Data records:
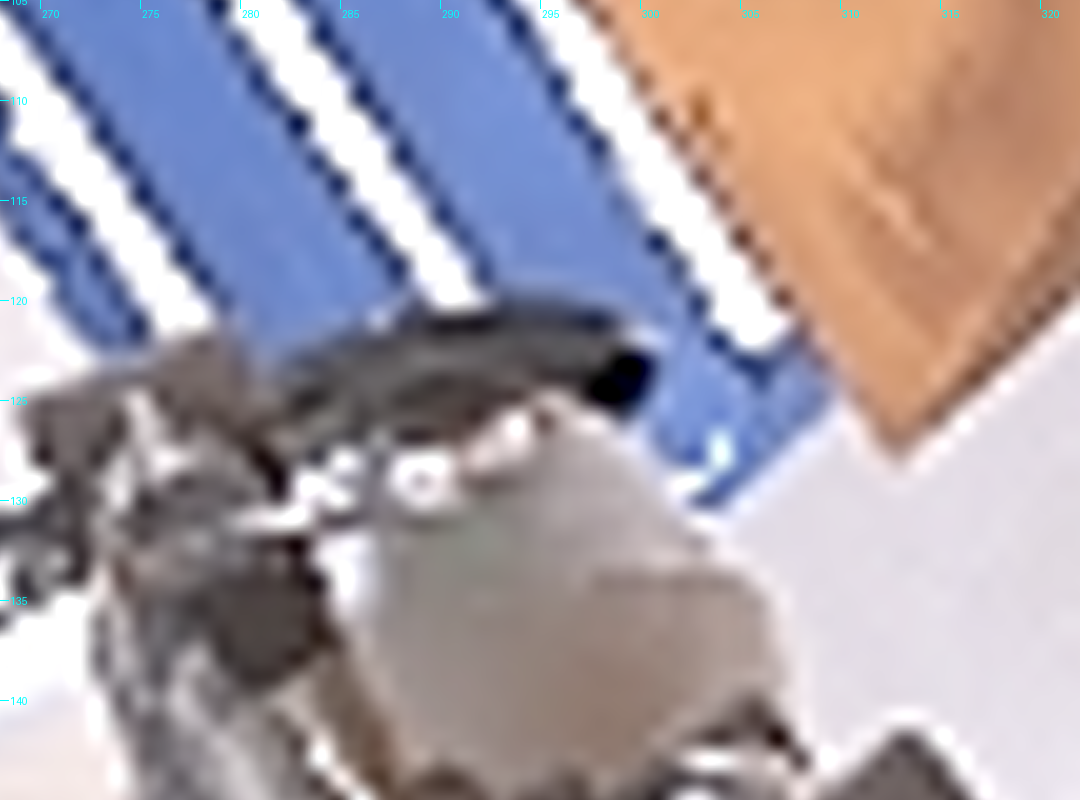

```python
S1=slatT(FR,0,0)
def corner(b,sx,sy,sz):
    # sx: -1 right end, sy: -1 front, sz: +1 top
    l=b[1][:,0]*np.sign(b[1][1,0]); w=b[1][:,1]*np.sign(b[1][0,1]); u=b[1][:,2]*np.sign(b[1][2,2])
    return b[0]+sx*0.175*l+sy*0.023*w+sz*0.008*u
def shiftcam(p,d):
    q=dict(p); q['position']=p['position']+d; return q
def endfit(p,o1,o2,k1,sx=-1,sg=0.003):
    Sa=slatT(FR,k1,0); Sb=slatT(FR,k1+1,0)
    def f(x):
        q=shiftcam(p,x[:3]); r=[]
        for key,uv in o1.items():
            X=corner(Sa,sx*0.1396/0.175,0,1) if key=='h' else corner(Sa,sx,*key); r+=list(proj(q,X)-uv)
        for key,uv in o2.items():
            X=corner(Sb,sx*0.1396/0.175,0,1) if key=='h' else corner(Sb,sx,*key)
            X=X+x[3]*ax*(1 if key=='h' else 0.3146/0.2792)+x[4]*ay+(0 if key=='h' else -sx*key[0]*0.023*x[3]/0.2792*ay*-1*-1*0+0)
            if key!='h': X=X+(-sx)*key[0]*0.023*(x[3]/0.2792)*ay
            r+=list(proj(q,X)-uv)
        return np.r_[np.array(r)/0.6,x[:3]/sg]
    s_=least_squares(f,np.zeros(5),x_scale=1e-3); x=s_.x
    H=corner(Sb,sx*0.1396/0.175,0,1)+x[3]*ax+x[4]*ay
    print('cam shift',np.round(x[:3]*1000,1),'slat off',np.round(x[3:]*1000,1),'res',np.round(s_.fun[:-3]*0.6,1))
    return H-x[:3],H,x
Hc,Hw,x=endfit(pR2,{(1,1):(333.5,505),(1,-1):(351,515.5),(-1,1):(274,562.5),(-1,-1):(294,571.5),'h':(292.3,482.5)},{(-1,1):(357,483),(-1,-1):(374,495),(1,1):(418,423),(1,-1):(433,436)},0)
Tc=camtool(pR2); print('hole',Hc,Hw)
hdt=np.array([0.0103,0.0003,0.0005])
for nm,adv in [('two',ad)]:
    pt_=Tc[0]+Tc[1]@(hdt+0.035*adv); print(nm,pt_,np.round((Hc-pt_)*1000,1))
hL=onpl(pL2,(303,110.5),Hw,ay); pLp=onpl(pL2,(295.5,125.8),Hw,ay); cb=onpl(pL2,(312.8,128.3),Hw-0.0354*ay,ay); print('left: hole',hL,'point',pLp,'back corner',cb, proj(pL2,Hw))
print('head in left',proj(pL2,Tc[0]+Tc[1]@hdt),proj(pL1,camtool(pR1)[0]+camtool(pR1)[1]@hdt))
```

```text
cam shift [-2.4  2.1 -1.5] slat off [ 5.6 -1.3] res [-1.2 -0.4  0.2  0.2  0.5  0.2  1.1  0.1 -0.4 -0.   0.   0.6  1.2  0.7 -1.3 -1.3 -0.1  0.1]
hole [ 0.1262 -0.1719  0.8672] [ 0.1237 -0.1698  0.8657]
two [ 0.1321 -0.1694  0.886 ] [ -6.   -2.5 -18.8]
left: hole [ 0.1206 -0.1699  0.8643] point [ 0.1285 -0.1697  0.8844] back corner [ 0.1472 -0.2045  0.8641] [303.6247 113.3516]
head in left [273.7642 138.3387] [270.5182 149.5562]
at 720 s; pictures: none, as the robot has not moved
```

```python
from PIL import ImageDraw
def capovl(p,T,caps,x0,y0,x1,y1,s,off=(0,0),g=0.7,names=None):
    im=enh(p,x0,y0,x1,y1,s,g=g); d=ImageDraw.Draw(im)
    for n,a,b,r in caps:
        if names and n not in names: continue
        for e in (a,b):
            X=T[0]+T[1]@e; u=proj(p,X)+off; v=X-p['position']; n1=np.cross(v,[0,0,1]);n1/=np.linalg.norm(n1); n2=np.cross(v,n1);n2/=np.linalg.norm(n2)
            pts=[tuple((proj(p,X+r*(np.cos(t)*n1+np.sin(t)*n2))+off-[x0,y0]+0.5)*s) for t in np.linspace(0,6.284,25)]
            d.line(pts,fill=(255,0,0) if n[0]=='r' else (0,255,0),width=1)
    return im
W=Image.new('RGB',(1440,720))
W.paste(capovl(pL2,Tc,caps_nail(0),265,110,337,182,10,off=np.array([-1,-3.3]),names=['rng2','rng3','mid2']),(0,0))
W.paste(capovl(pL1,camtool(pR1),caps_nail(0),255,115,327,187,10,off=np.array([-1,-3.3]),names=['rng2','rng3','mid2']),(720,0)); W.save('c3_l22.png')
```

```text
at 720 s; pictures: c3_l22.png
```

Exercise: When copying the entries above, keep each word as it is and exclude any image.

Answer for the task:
```python
S1=slatT(FR,0,0)
def corner(b,sx,sy,sz):
    # sx: -1 right end, sy: -1 front, sz: +1 top
    l=b[1][:,0]*np.sign(b[1][1,0]); w=b[1][:,1]*np.sign(b[1][0,1]); u=b[1][:,2]*np.sign(b[1][2,2])
    return b[0]+sx*0.175*l+sy*0.023*w+sz*0.008*u
def shiftcam(p,d):
    q=dict(p); q['position']=p['position']+d; return q
def endfit(p,o1,o2,k1,sx=-1,sg=0.003):
    Sa=slatT(FR,k1,0); Sb=slatT(FR,k1+1,0)
    def f(x):
        q=shiftcam(p,x[:3]); r=[]
        for key,uv in o1.items():
            X=corner(Sa,sx*0.1396/0.175,0,1) if key=='h' else corner(Sa,sx,*key); r+=list(proj(q,X)-uv)
        for key,uv in o2.items():
            X=corner(Sb,sx*0.1396/0.175,0,1) if key=='h' else corner(Sb,sx,*key)
            X=X+x[3]*ax*(1 if key=='h' else 0.3146/0.2792)+x[4]*ay+(0 if key=='h' else -sx*key[0]*0.023*x[3]/0.2792*ay*-1*-1*0+0)
            if key!='h': X=X+(-sx)*key[0]*0.023*(x[3]/0.2792)*ay
            r+=list(proj(q,X)-uv)
        return np.r_[np.array(r)/0.6,x[:3]/sg]
    s_=least_squares(f,np.zeros(5),x_scale=1e-3); x=s_.x
    H=corner(Sb,sx*0.1396/0.175,0,1)+x[3]*ax+x[4]*ay
    print('cam shift',np.round(x[:3]*1000,1),'slat off',np.round(x[3:]*1000,1),'res',np.round(s_.fun[:-3]*0.6,1))
    return H-x[:3],H,x
Hc,Hw,x=endfit(pR2,{(1,1):(333.5,505),(1,-1):(351,515.5),(-1,1):(274,562.5),(-1,-1):(294,571.5),'h':(292.3,482.5)},{(-1,1):(357,483),(-1,-1):(374,495),(1,1):(418,423),(1,-1):(433,436)},0)
Tc=camtool(pR2); print('hole',Hc,Hw)
hdt=np.array([0.0103,0.0003,0.0005])
for nm,adv in [('two',ad)]:
    pt_=Tc[0]+Tc[1]@(hdt+0.035*adv); print(nm,pt_,np.round((Hc-pt_)*1000,1))
hL=onpl(pL2,(303,110.5),Hw,ay); pLp=onpl(pL2,(295.5,125.8),Hw,ay); cb=onpl(pL2,(312.8,128.3),Hw-0.0354*ay,ay); print('left: hole',hL,'point',pLp,'back corner',cb, proj(pL2,Hw))
print('head in left',proj(pL2,Tc[0]+Tc[1]@hdt),proj(pL1,camtool(pR1)[0]+camtool(pR1)[1]@hdt))
```

```text
cam shift [-2.4  2.1 -1.5] slat off [ 5.6 -1.3] res [-1.2 -0.4  0.2  0.2  0.5  0.2  1.1  0.1 -0.4 -0.   0.   0.6  1.2  0.7 -1.3 -1.3 -0.1  0.1]
hole [ 0.1262 -0.1719  0.8672] [ 0.1237 -0.1698  0.8657]
two [ 0.1321 -0.1694  0.886 ] [ -6.   -2.5 -18.8]
left: hole [ 0.1206 -0.1699  0.8643] point [ 0.1285 -0.1697  0.8844] back corner [ 0.1472 -0.2045  0.8641] [303.6247 113.3516]
head in left [273.7642 138.3387] [270.5182 149.5562]
at 720 s; pictures: none, as the robot has not moved
```

```python
from PIL import ImageDraw
def capovl(p,T,caps,x0,y0,x1,y1,s,off=(0,0),g=0.7,names=None):
    im=enh(p,x0,y0,x1,y1,s,g=g); d=ImageDraw.Draw(im)
    for n,a,b,r in caps:
        if names and n not in names: continue
        for e in (a,b):
            X=T[0]+T[1]@e; u=proj(p,X)+off; v=X-p['position']; n1=np.cross(v,[0,0,1]);n1/=np.linalg.norm(n1); n2=np.cross(v,n1);n2/=np.linalg.norm(n2)
            pts=[tuple((proj(p,X+r*(np.cos(t)*n1+np.sin(t)*n2))+off-[x0,y0]+0.5)*s) for t in np.linspace(0,6.284,25)]
            d.line(pts,fill=(255,0,0) if n[0]=='r' else (0,255,0),width=1)
    return im
W=Image.new('RGB',(1440,720))
W.paste(capovl(pL2,Tc,caps_nail(0),265,110,337,182,10,off=np.array([-1,-3.3]),names=['rng2','rng3','mid2']),(0,0))
W.paste(capovl(pL1,camtool(pR1),caps_nail(0),255,115,327,187,10,off=np.array([-1,-3.3]),names=['rng2','rng3','mid2']),(720,0)); W.save('c3_l22.png')
```

```text
at 720 s; pictures: c3_l22.png
```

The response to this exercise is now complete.